Were there only SIX Wonders of the World? Historian Bettany Hughes explores the continued fascination the ancient mysteries hold for us

The Seven Wonders of the Ancient World

by Bettany Hughes (W&N £25, 416pp)

An aproto-science fiction story by the 2nd century AD Greek writer Lucian of Samosata has its hero traveling to the moon. Looking down, he can only recognize Earth when he sees two of the Seven Wonders of the Ancient World: the Colossus of Rhodes and the Pharos Lighthouse.

Despite the fact that only one Wonder – the Great Pyramid of Giza – remains more or less intact, they still mean something today. In this deeply researched book, historian and TV documentary maker Bettany Hughes explores the fascination that these ‘brilliant adventures of the mind’ continue to hold for us.

There have been several slightly different lists over the centuries, but Hughes’s book focuses on what might be called the canonical seven, the lists most often cited. The first and oldest is the Great Pyramid, built as a tomb for the Egyptian pharaoh Khufu in the 26th century BC. Those who worked on it had to lift a block of limestone every two to three minutes, ten hours a day for at least 24 years.

The legendary Colossus of Rhodes, one of the Seven Wonders, was a lighthouse in the shape of a statue of the god Helios

And how wonderful, she speculates, would have been the treasures buried with Khufu. They are all long gone, looted by grave robbers, but they must have been much better than what was found in the burial chamber of Tutankhamun, a relatively unimportant pharaoh.

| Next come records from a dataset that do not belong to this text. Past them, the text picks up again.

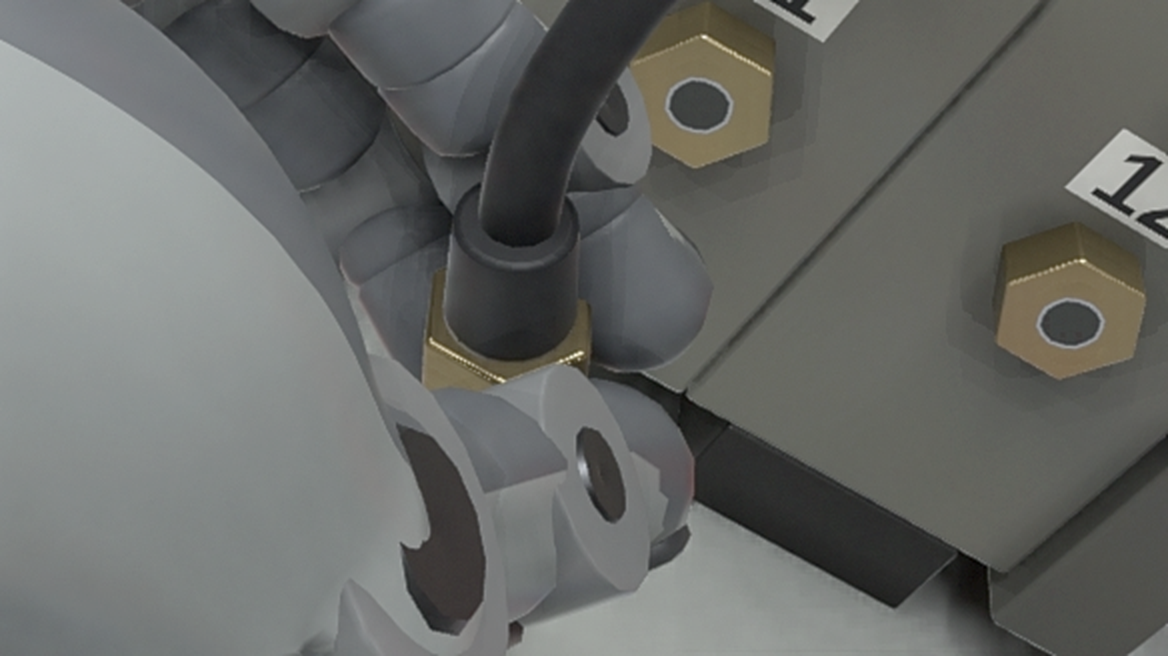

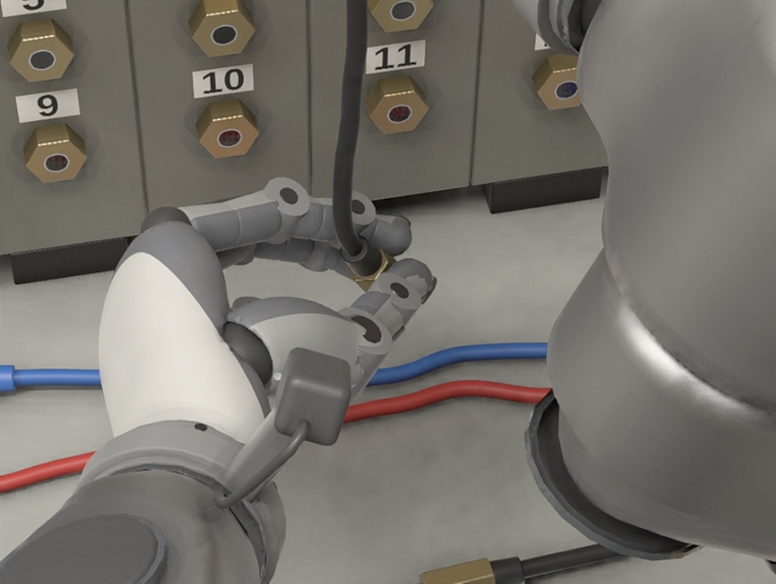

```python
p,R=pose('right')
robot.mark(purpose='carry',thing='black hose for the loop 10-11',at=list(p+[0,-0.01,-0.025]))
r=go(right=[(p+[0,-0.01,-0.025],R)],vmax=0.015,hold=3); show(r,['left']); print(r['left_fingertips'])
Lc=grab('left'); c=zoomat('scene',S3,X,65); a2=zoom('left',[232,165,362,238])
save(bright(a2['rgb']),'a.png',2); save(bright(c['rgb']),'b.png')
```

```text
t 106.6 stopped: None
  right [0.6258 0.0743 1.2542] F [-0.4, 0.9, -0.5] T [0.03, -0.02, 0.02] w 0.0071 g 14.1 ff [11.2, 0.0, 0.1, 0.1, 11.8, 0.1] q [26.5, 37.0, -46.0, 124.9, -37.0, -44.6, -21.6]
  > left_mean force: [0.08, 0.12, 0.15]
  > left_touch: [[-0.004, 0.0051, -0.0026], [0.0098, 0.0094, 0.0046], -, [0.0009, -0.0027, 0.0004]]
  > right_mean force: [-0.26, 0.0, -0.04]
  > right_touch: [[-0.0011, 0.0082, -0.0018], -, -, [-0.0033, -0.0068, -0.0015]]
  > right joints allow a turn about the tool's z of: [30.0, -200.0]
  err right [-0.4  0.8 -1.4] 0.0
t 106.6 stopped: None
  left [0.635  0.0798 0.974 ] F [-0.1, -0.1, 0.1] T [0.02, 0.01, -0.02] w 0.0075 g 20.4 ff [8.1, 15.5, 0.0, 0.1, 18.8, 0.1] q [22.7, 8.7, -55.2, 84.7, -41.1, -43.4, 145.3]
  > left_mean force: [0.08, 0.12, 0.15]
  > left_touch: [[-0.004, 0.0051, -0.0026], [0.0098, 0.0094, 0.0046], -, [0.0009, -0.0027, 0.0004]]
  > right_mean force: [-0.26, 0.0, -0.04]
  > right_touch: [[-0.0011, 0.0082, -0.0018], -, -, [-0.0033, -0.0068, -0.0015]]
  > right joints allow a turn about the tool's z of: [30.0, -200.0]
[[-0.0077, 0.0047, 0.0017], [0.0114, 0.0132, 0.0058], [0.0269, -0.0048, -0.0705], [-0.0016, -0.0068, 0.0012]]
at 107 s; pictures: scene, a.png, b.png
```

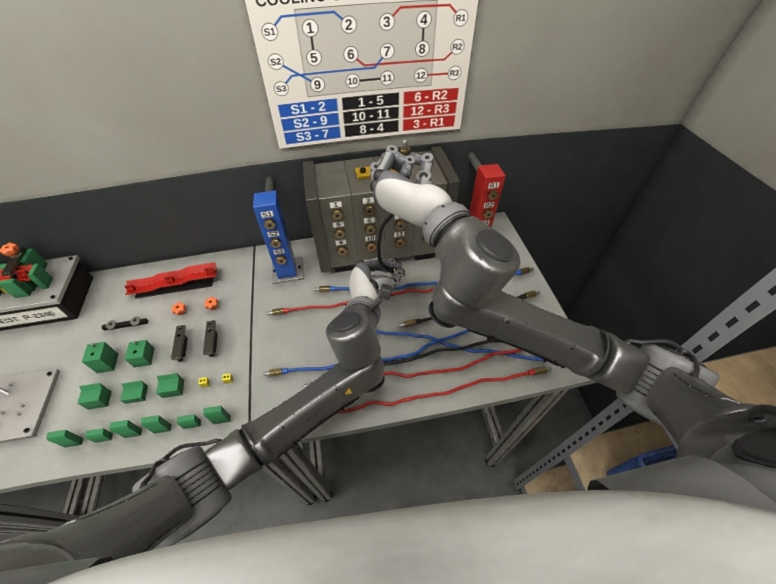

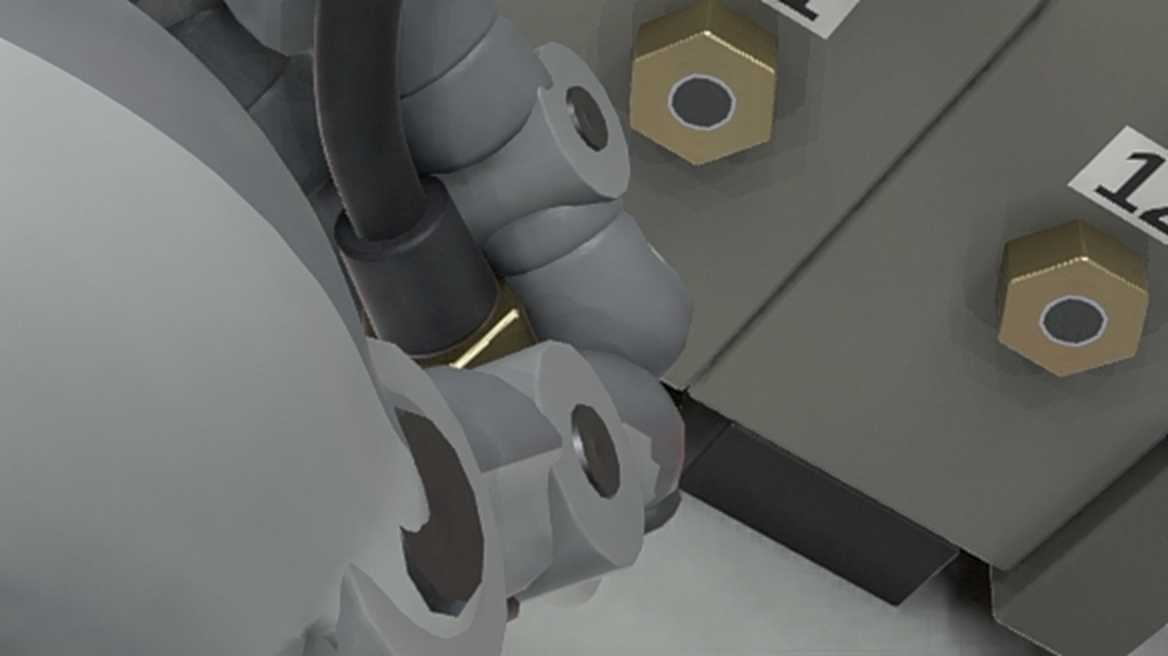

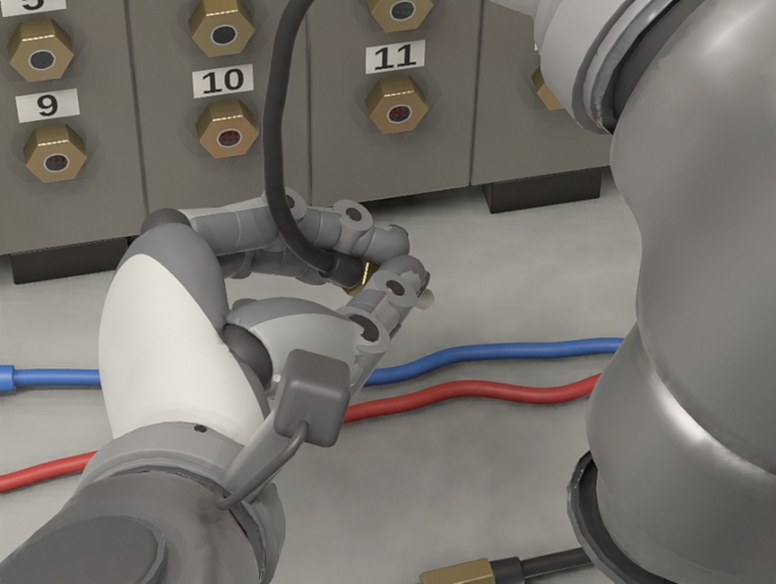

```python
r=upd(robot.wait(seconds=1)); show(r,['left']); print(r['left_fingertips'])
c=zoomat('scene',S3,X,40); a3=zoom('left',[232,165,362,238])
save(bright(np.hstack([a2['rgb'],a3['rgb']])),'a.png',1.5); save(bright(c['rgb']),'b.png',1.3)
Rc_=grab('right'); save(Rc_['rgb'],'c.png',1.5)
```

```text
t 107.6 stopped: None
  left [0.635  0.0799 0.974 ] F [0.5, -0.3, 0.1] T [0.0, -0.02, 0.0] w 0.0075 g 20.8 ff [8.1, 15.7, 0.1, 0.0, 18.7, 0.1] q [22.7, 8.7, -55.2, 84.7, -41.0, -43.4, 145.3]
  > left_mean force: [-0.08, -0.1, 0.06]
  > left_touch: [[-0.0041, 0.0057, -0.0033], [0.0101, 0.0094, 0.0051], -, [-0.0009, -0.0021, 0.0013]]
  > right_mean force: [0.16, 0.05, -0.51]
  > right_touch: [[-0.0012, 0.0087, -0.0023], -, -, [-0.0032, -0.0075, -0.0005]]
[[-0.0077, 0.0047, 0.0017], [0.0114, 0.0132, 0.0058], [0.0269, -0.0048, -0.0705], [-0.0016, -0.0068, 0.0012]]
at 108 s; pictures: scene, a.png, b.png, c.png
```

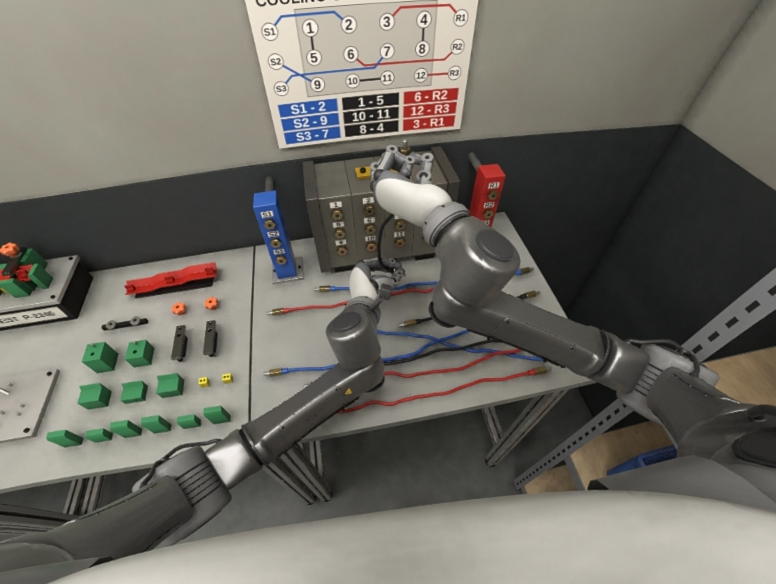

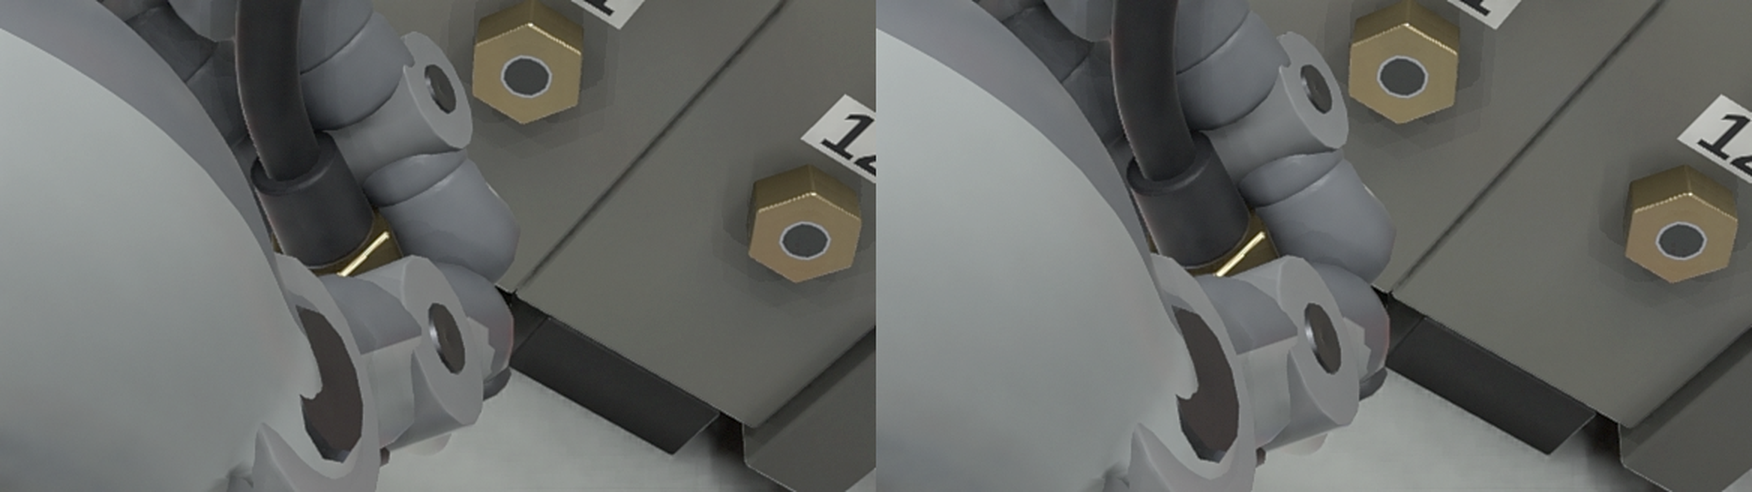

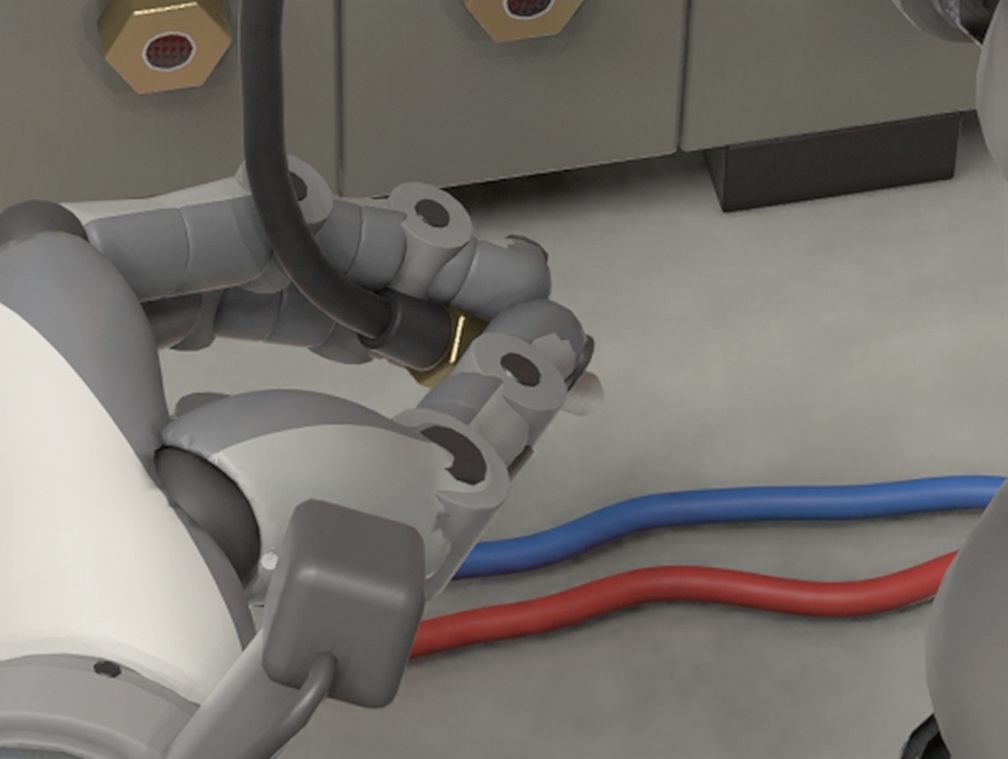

The second miracle may not have even existed. The Hanging Gardens of Babylon are still famous, but there is very little evidence that they were real. Neither Xenophon nor Herodotus, two ancient Greek historians who almost certainly visited Babylon, mention them. Some scholars now argue that, if they existed, they were not in Babylon, but in Nineveh, the capital of the Assyrian Empire.

There is no doubt about the reality of the other miracles. “The sun has never shone on anything like it,” wrote a visitor to the Temple of Artemis in Ephesus. Said to be the largest building in the ancient world, twice the size of the Parthenon, it was destroyed and rebuilt several times.

One of its patrons was Croesus, a man so wealthy that his name is still synonymous with fantastic wealth.

It remained a tourist attraction for almost a millennium. Visitors could buy mini temples of Artemis, just as you can get mini Big Bens in London today.

Size was important to the ancients. The statue of Zeus at Olympia, the only wonder in mainland Greece, was as tall as a three-story house.

Its creator, Pheidias, is said to have asked the king of the gods for his approval when it was finished. Zeus sent down a bolt of lightning. (How he would have reacted differently if he had disapproved is not clear.)

Pheidias may also have used the image to confess his crush on a famous athlete. It was said that ‘Pantarkes is beautiful’ was engraved on the finger of Zeus.

Only one wonder – the Great Pyramid of Giza – remains more or less intact

The Hanging Gardens of Babylon are still famous, but there is very little evidence that they were real

The tomb of Mausolus, ruler of Karia in what is now southwestern Turkey, was so impressive that it merited mention as a miracle. Within a few years of the man’s death in 353 BC it was reopened and plundered, but his name lives on. We still call a grand example of funerary architecture a ‘mausoleum’.

Another wonder, the Colossus of Rhodes, was, in Hughes’ words, “legendary within weeks of its completion.”

Standing over 100 feet tall, with an iron skeleton and bronze skin, it stood guard over the island for only 60 years before it was toppled by an earthquake. An earthquake also created the last Wonder, the Pharos Lighthouse in Alexandria, long the second tallest structure in the world. It finally fell in 1303 AD, almost 1,500 years after it was built.

Hughes has written a richly detailed guide that offers many insights into what the Miracles meant to people in the ancient world, and what they can and do for us today.